The Best Ways to Manage and Delete Twitter Likes in 2025 — A Side-by-Side Comparison
| Criterion | Manual | Browser Script | API / CLI | ArchivlyX |
|---|---|---|---|---|
| Setup Time | None | 5 min | 30 – 60 min | 2 min |
| Speed | ★☆☆☆☆ | ★★☆☆☆ | ★★★★☆ | ★★★★★ |
| Technical Skill | None | Basic JS | Moderate–High | None |
| Bulk Selectivity | One-by-one | Date-based with edits | Any filter you code | Date, keyword, handle, media type |
| Privacy | 100 % local | 100 % local | Tokens on your machine | 100 % local |
| Rate-Limit Handling | Manual | Adjustable delay | Script logic needed | Auto-throttled |
| Cost | Free | Free | Free | Free tier + optional Pro |
| Best For | < 500 likes | DIY tinkerers | Developers | Anyone w/ 1 k + likes |
Pro Tips Before Hitting “Delete”
Back Up First
Deleting likes is permanent on Twitter’s servers, so give yourself a safety net:
A. Quick, targeted backup with ArchivlyX
- Open the Likes Library inside the extension.
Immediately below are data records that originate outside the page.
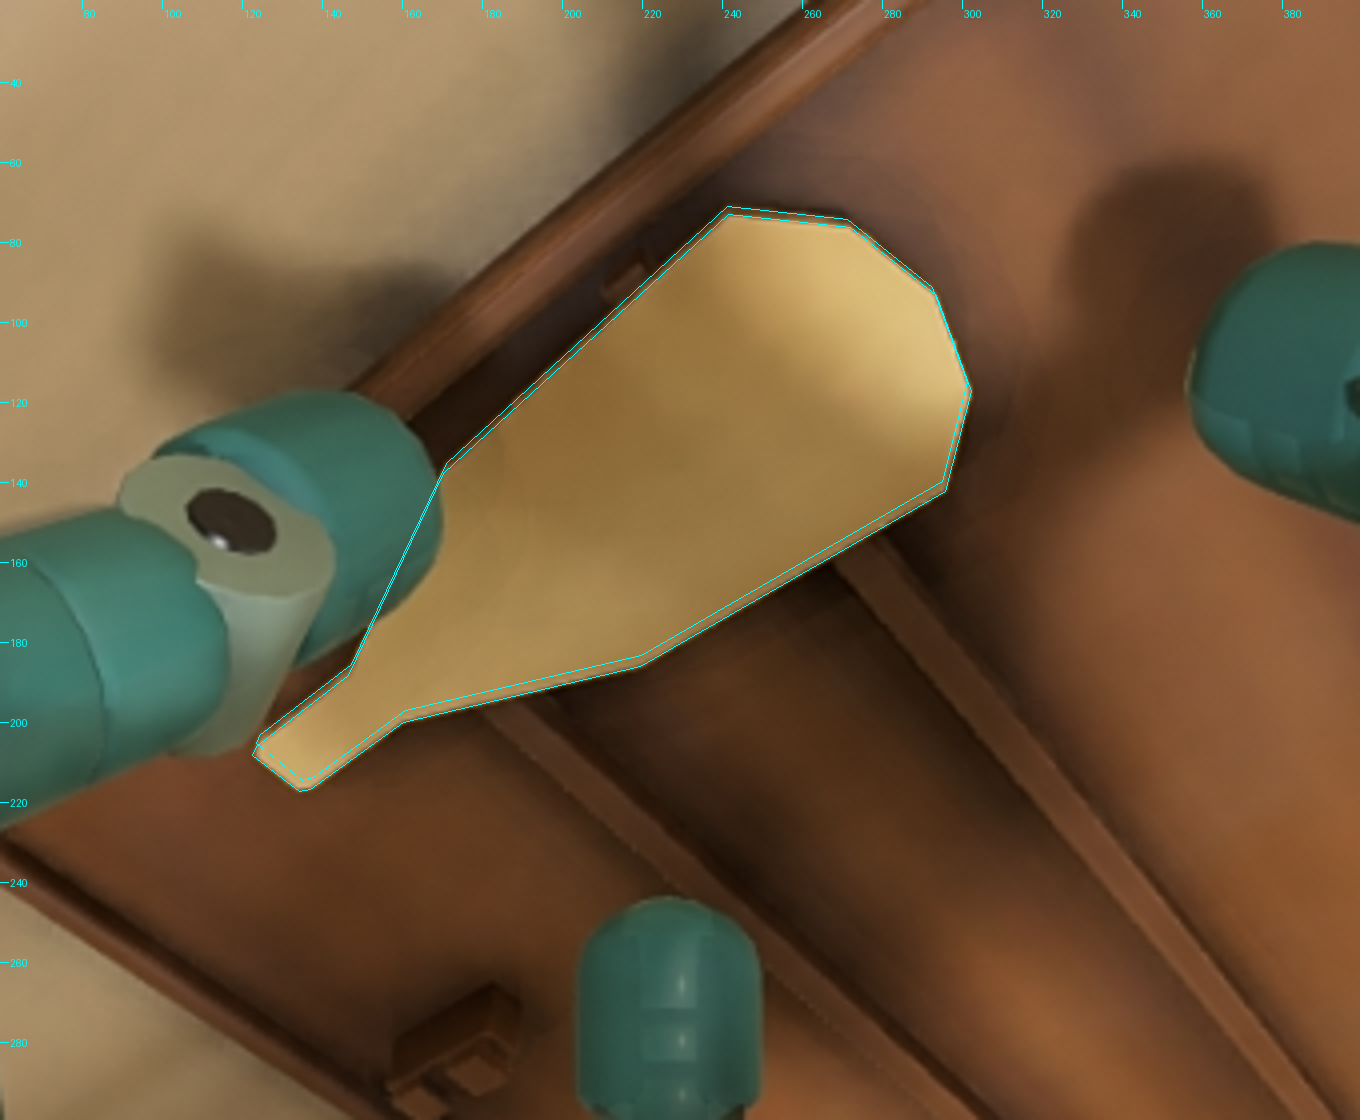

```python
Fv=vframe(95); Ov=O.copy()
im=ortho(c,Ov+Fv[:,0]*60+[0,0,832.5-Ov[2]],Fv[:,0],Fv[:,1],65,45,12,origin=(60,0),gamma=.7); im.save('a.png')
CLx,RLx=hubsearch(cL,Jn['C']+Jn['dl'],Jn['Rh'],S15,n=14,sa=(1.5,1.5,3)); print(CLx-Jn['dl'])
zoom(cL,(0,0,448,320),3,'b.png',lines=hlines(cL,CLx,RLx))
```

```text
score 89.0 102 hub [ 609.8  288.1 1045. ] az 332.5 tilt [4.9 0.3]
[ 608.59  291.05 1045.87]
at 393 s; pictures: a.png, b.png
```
- Apply any filters you need—date range, keywords, media type—so you’re exporting only what matters.
- Click Export → CSV or Export → JSON and save the file.
B. Full, official Twitter archive
- In Twitter, go to Settings → Your account → Download an archive of your data.
- Re-enter your password or 2-factor code and submit the request.
- When Twitter emails the ZIP (it can take a few hours), download it and open the file named like.js for a complete list of Like IDs and timestamps.

Respect Twitter’s Rate Limits
Bulk unliking is a “write” action, and Twitter/X throttles accounts that act too quickly:
Key numbers to remember (community-tested as of June 2025)
- Around 800 unlike actions per rolling 24 hours can trigger a temporary lock.
- For API users, the DELETE /likes/:id endpoint soft-caps at ~50 requests per minute (Elevated access).
- Rapid UI clicks—dozens in a few seconds—produce a red “Rate limited” banner.
Conclusion
If you only need to remove a few likes, manual cleanup inside X is enough. If you’re doing a larger cleanup, the safest approach is a paced batch workflow with clear progress and guardrails.
Archivlyx makes bulk removal manageable with Batch Remove Likes, including subtasks, browser-based processing (no stored data), and resume behavior when you reopen the page (avoid private mode).